Switching from one method to another too much can sometimes add another barrier: Always having to re-remember or re-learn how to use a medium, which can make the creative process stressful.  When you are in a routine with one medium and one process, then you can focus on what you are creating and have more control over the results. Plus, you won't have to put away and pull out different materials or arrange your set up to suit different mediums each time.

Have Things Set Up and Ready to Go

As much as possible, reduce the effort needed to get started. If you can, keep your work on the easel or drawing table, your palette ready, and everything where it needs to be so that all you have to do is have a seat and get going.

It's all about reducing resistance and making it easy to get started!

Before I had a dedicated art space, here are some things that helped me:

  • Easel: Was able to be put in the corner of the living room, so it was always accessible.
  • Palette: Placed on top of a high bookshelf between sessions, with wet paint still on it and ready to go.
  • Painting-in-Progress: I had a nail on the wall where I'd stick the current WIP after each session, getting it out of the way. It was easy to see, yet out of the way.
  • Painting Supplies: Were all kept in one small rolling plastic cart of drawers, which rolled under a desk during the day. When painting it served as a place for my palette and brushes.
  • Location: Mostly, I painted right in the middle of the living room, after my son was asleep so that I wouldn't be interrupted.

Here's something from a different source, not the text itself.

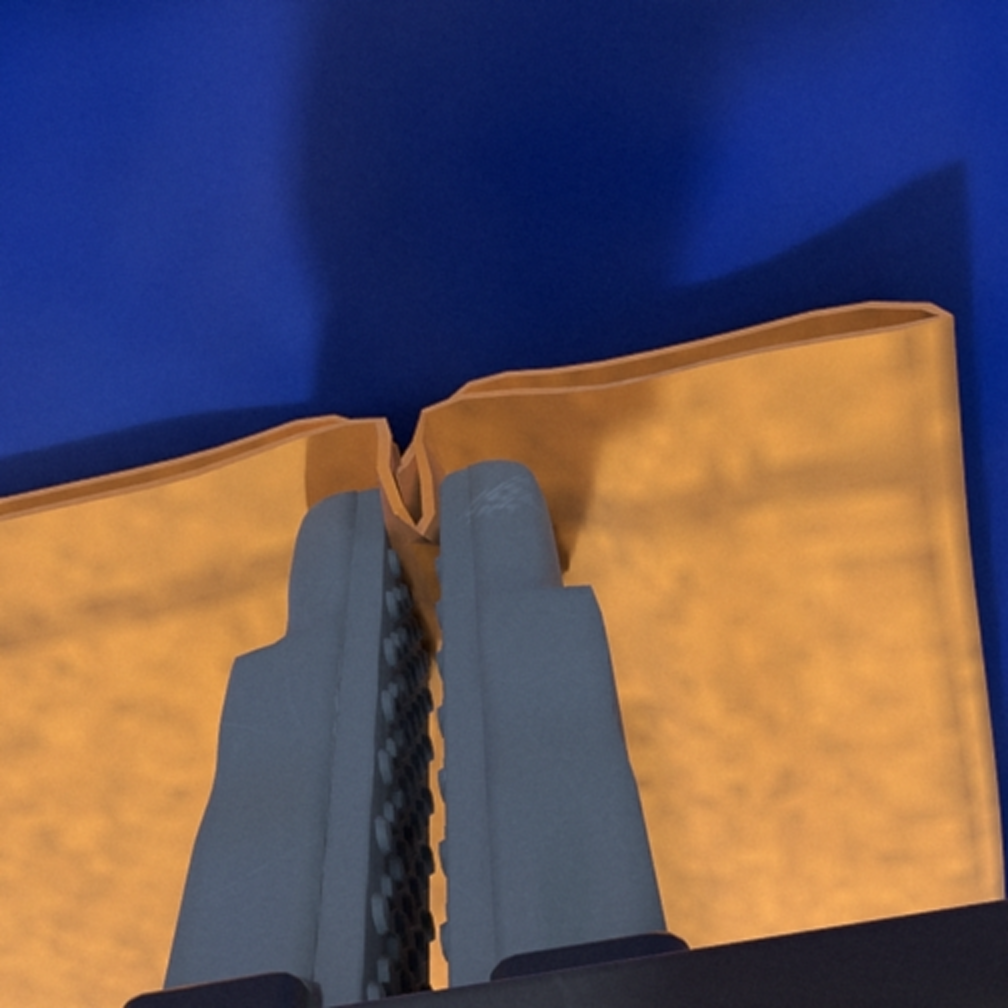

Some specific tips for making it easier to work with oil paint...

  • Leave Paint on Your Palette! Leave the paint from the tube around the perimeter of your palette. Clean the mixing area each time. Let it get a patina, so long as there are no annoying chunks. Many colors will still be wet at your next session!
  • Freeze Your Brushes Instead of washing your brushes after each session, leave paint on them, wrap them in plastic wrap (or even a paper towel will do) and pop them in the freezer. This will slow down drying well enough that you can leave them there for a few days, and then use them in your next session.
  • Put Brushes in Water or Oil Overnight If you'll be returning to your painting the next day, place your brushes in a little bit of water, slow drying medium, or baby oil. This will prevent it from drying overnight, but it's not the best situation for the brush health. Weight the pros and cons!
  • Use a Palette Knife Instead of Brushes Super easy clean-up! (Uses lots of paint, though.)

Some Final Notes...

If it helps you, track your time spent painting so you can see your progress. This can be through a habit tracker, a weekly time sheet, or just a list of steps to take with your painting.

No Beating Yourself Up! Not only is it not nice to yourself, it's also counter productive.

Frame It: What does making art mean to you or do for you? Does it help you feel like yourself? Does it help you feel like a professional or productive? Is it a form of self-care? Frame the idea of what it's providing you so that you can feel good spending your time on your art.

I hope you feel inspired to recommit to your drawing or painting practice!